Drexel has sung the praises of its own creation, claiming that junk bonds kept executives on their toes and forced companies to be more efficient. Declared one Drexel button: “Junk bonds keep America fit.”

But Drexel’s agreement to plead guilty to six felony counts of securities violations and pay a record $650 million in fines raises questions about whether the junk bond business--or at least the element of it that involves hostile takeovers--has been partly erected on a foundation of fraud, double-dealing and manipulation.

The apparent criminal charges to which Drexel pleaded guilty signal that it engaged in a series of illegal activities to facilitate takeovers--corporate raids that at times resulted in massive layoffs and gave the nation’s work force a severe case of insecurity.

“We now know that the single most financially successful Wall Street firm of the 1980s in large measure built its fortune on a foundation of criminality,” Rep.
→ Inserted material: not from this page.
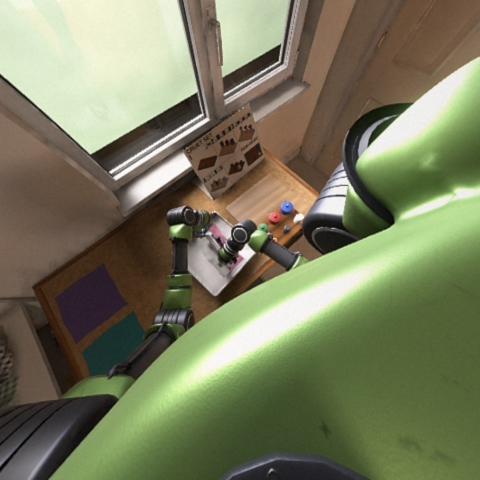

Edward J. Markey (D-Mass.), chairman of the House Commerce subcommittee on telecommunications and finance, told reporters after a hearing Thursday.

Such concerns about criminal behavior abetting corporate takeovers were raised in civil charges against Drexel in September, involving 18 separate transactions.

In one instance, for example, Miami Beach financier and Drexel client Victor Posner was threatening several years ago to take over Fischbach Corp., a New York electrical and mechanical contracting firm. But he was prevented by a previous agreement from owning more than 24.9% of the shares unless another individual or firm acquired 10% or more of Fischbach’s stock.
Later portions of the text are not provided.